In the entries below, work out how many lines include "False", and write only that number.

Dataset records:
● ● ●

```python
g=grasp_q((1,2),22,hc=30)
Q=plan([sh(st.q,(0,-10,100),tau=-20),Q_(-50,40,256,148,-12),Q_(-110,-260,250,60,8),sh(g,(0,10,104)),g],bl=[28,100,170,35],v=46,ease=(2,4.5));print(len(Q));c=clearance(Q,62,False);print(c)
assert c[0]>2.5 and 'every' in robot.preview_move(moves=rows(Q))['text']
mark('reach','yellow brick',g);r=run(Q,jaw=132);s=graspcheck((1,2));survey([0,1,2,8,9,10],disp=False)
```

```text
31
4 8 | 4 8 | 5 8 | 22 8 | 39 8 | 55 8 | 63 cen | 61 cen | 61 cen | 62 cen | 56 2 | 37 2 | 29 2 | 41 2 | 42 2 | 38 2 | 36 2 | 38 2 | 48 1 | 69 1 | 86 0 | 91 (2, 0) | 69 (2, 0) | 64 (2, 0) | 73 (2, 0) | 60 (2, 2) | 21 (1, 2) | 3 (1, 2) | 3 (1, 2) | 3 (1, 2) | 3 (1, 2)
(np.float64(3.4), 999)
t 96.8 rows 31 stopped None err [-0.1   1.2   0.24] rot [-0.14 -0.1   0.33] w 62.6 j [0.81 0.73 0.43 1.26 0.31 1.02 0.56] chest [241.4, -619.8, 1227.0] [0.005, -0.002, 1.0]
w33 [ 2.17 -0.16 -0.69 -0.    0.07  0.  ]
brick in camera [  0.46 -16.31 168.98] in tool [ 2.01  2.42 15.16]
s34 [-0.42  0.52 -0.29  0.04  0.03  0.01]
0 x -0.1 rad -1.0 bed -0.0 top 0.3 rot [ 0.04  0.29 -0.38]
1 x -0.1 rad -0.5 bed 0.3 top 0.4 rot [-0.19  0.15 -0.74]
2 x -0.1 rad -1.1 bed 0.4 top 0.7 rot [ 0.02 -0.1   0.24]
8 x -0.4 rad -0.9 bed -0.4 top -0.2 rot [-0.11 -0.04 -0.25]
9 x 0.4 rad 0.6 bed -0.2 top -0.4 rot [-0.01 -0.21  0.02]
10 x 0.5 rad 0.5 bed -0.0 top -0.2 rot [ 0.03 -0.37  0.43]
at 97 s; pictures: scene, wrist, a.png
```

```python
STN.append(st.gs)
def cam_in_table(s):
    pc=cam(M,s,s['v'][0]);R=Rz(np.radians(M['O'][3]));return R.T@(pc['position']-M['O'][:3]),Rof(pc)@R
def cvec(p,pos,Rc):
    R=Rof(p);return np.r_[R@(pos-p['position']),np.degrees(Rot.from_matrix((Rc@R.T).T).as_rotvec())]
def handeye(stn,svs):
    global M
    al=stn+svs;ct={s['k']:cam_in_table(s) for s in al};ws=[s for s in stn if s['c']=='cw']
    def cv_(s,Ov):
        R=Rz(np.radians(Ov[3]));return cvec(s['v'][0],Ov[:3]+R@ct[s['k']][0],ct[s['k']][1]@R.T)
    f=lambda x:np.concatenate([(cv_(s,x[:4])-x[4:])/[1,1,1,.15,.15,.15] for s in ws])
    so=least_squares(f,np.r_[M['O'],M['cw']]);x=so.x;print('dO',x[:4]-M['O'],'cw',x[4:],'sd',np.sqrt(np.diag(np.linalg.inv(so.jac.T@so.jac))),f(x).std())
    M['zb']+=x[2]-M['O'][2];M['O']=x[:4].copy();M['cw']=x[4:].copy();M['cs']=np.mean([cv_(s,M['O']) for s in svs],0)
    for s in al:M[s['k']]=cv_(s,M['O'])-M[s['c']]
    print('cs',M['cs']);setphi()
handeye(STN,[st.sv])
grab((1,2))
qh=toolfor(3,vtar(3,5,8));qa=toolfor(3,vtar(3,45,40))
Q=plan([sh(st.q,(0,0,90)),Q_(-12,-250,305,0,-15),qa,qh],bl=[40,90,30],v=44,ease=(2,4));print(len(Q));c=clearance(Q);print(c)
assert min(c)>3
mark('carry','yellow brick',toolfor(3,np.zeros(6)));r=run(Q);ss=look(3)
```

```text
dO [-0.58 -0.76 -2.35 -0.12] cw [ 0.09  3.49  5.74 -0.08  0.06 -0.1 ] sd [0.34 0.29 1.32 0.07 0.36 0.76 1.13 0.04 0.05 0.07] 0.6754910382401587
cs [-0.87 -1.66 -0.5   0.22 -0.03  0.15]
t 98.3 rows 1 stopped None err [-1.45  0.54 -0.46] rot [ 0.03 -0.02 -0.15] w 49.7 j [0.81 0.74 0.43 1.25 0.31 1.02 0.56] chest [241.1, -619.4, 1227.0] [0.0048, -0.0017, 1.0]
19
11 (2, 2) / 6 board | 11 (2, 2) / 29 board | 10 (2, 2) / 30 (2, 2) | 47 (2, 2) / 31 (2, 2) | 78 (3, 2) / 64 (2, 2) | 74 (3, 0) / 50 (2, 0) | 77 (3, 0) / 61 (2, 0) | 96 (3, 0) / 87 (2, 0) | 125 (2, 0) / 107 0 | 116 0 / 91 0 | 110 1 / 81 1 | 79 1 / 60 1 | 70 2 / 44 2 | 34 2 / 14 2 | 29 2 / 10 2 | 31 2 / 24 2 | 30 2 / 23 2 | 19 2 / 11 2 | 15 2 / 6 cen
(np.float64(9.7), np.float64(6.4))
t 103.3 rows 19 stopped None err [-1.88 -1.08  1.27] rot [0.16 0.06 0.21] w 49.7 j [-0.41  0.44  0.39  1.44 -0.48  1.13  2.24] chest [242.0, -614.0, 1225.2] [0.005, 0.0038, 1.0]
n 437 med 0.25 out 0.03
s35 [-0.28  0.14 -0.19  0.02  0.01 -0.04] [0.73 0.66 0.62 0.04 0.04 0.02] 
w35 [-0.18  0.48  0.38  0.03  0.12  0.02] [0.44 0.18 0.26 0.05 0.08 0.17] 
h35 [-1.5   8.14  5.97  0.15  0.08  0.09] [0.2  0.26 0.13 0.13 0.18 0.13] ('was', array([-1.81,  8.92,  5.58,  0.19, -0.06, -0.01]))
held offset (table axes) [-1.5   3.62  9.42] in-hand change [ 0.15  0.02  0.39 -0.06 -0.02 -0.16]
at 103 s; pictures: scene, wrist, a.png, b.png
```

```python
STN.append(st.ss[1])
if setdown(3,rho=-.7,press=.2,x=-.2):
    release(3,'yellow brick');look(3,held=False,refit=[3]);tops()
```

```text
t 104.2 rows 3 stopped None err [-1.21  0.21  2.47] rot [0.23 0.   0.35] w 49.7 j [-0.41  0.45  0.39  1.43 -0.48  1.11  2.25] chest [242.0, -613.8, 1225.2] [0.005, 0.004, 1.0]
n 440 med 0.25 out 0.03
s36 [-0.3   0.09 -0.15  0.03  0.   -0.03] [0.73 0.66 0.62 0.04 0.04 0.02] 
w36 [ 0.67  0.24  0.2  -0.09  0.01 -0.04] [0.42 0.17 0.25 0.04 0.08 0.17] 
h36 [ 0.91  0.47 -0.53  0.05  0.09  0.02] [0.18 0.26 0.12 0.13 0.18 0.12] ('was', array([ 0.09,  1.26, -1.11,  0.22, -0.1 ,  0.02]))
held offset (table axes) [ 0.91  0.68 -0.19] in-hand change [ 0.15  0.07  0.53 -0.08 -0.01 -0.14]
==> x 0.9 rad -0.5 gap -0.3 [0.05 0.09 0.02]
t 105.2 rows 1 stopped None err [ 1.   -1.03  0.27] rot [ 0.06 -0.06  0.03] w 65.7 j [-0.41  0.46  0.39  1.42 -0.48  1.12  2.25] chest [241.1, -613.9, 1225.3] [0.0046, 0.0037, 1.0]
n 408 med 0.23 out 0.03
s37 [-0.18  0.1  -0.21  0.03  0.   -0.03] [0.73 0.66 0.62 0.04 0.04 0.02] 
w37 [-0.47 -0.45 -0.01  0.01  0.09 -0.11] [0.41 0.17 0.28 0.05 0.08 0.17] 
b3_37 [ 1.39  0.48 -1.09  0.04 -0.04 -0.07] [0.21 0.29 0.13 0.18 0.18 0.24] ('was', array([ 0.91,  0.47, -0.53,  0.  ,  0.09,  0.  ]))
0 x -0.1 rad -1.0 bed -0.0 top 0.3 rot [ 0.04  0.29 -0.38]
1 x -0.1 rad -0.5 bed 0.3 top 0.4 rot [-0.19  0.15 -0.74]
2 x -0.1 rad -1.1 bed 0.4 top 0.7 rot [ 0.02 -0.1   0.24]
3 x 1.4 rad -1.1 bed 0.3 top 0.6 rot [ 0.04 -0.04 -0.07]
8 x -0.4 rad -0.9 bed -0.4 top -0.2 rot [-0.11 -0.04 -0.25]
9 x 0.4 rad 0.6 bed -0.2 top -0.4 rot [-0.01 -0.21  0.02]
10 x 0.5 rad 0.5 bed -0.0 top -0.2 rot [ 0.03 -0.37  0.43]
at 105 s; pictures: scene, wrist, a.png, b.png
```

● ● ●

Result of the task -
3